In China under the 3rd and 2nd century BC a game named Cuju was played. Other earlier variants of the game had been known from the Ancient Greece. At this stage the ball was made by shreds of leather filled with hair. The first documents of balls filed with air are from the 7th century.
The most admitted story tell that the game was developed in England under the 12th century. In this century games that reminded of football were played on meadows and roads in England. Besides from kicks, the game involved also punches of the ball with the fist. This early form of football was also much more ruff and more violent than the modern way of playing. This would also be one of the reasons for the game to be forbidden in several centuries, but the football-like games would appear again in the streets of London in the 17th Century.
It took, however, long time until the features of today’s football had been taken into practice. For a long time it was no clear distinction between football and rugby. There were also many variations concerning the size of the ball, the number of players and the length of a match.
The game was often played in schools and two of the predominant schools were Rugby and Eton. At Rugby the rules included the possibility to take up the ball with the hands and the game we today know as rugby has its origin from here. At Eton on the other hand the ball was played exclusively with the feet and can therefore be seen as a close predecessor to the modern football. The game in Rugby was called “the running game” while the game in Eton was called “the dribbling game”.
Proper rules for the game were decided at a meeting in Cambridge 1848. Another important event in the history of football come about in 1863 then the first Football association was formed in England. This also led to a standardization of the size and weight of the ball.
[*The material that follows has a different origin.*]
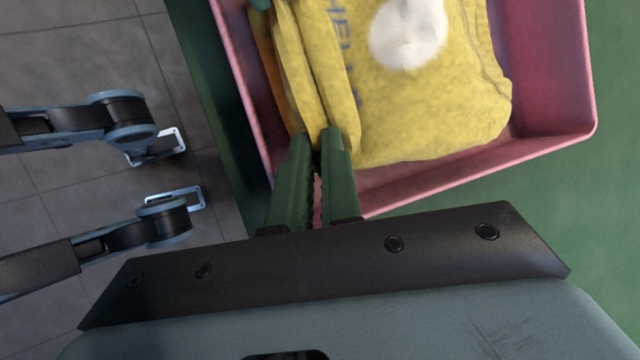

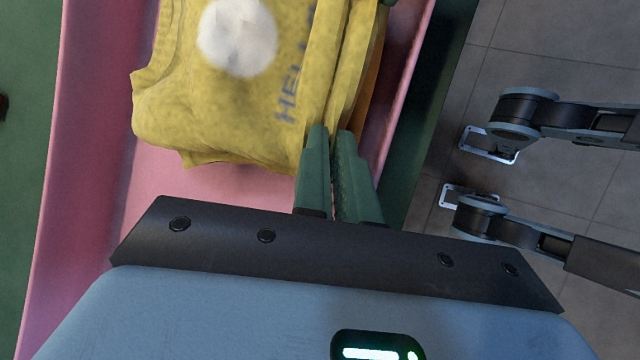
As with many things in history, women was for a long time excluded from participating in games. I was not before the late 19th Century that also women started to play football.
The first competitions
Other milestones were now to follow. Football Association Challenge Cup (FA Cup) was first run in 1871. The next year was the first match between two national teams played for the first time. The match was between England and Scotland, ended 0-0 and was followed by 4000 people at Hamilton Crescent (the picture showing illustrations from this occasion).
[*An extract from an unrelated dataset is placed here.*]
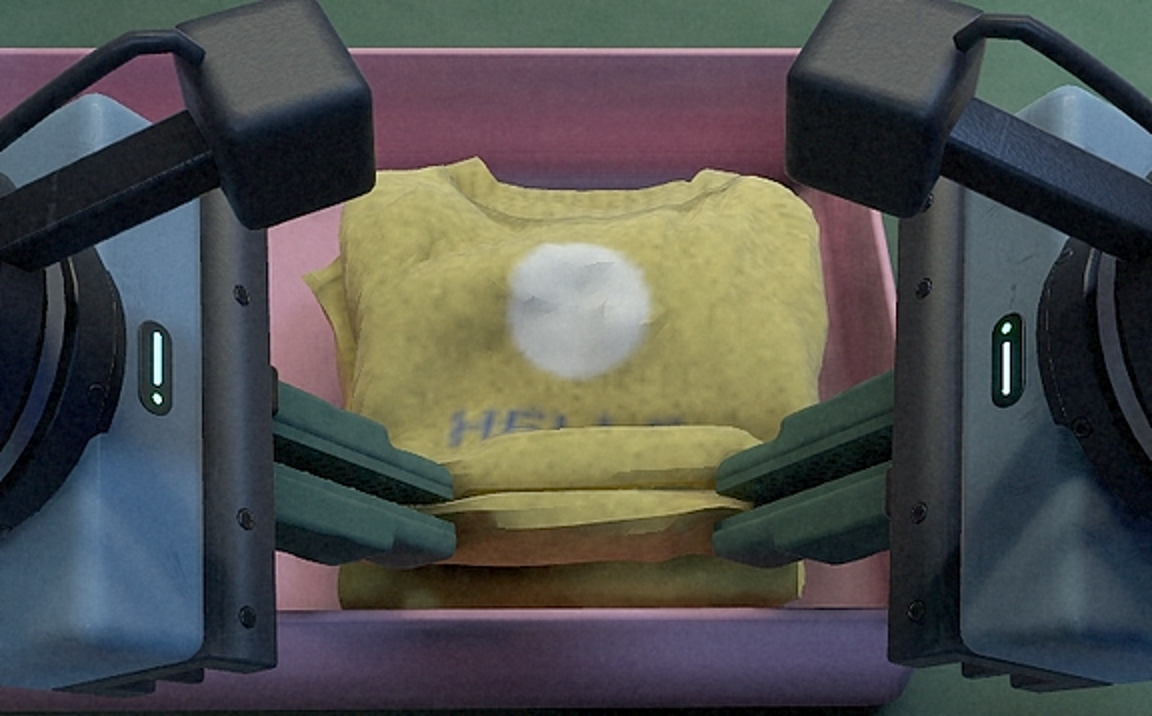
The first international tournament occurred in 1883 and included four national teams: England, Ireland, Scotland and Wales.
The football was in a long time a British concern and it gradually spread to other European countries. The first game that took place outside Europe occurred in Argentina 1867, but it was foreign British workers who were involved and not Argentinean citizens.
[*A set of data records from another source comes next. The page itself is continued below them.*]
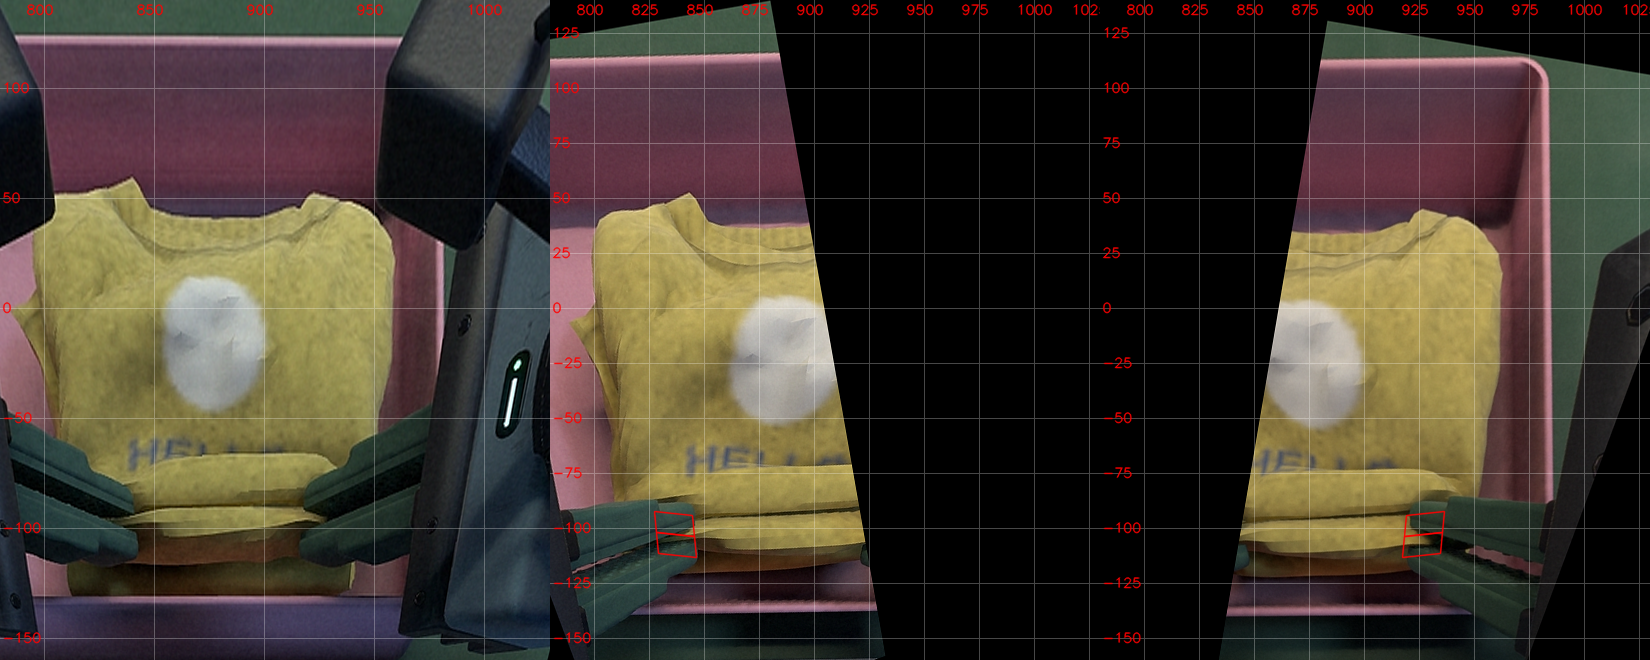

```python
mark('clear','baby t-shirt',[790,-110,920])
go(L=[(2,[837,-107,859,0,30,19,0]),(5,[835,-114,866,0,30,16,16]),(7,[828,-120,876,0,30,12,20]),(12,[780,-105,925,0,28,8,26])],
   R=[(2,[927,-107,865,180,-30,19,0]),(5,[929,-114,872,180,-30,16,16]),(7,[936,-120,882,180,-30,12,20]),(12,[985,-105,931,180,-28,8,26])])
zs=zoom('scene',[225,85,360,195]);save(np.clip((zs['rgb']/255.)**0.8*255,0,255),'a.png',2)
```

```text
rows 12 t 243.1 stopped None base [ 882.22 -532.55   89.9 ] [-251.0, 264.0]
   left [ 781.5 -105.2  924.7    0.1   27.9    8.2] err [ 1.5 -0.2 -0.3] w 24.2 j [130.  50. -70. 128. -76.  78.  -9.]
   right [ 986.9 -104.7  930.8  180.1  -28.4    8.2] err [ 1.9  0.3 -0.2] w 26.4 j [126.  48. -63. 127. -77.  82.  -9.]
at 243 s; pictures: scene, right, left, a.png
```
The Fédération Internationale de Football Association (FIFA) was founded 1904 and a foundation act was signed by representatives from France, Belgium, Denmark, Netherlands, Spain, Sweden and Switzerland.
The first football clubs
Football clubs have existed since the 15th century, but unorganized and without official status. It is therefore hard to decide which the first football club was. Some historians suggest that it was the Foot-Ball Club formed 1824 in Edinburgh. Earlier clubs were often formed by former school students and the first of this kind was formed in Sheffield in 1855. The oldest among professional football clubs is the English club Notts County that was formed in 1862 and still exists today.
In 1985 professional football was legalized and three years later the Football League was established. In the first season, 12 clubs were joining the league, but soon more clubs become interested and the competition would consequently expand into more divisions.
As in many other sports the white male was predominant for a long time. In football black players was present relatively early and in comparison with, for example, tennis, football has traditionally been known as a sport with a mix of black and white players.
In Brittain Andrew Watson is known to be the first black player and he played in the Scottish club Queen’s Park in the 1880s.
A game of passion
Few other sports show examples of passion to that extent as football. The arenas are flocked by shearing people; and in front of television even more are watching carefully and sometimes with great enthusiasm.
Already in the late 19th century Goodison Park was built in England in purpose of football games. In the 1894 FA Cup final between Notts County and Bolton Wanderers was attended by 37,000 people. A milestone in football stadiums is the construction of Maracanã Stadium. In the year of 1950 the imposing stadium in Rio de Janeiro was ready for almost 200,000 people. No other sports have been built stadiums of that capacity.
The great modern competitions
No other sport event besides the Olympic Games can today measure itself with the FIFA World Cup. The first edition of the World Cup was played 1930 in Uruguay and has since when returned every fourth year (with two exceptions due to the Second World War). In 1991 the first World Cup for women was held in China and had since then also returned every fourth year.
Today the biggest global tournament for clubs is the Champions League (played since 1992), the former European Cup (1960-1992).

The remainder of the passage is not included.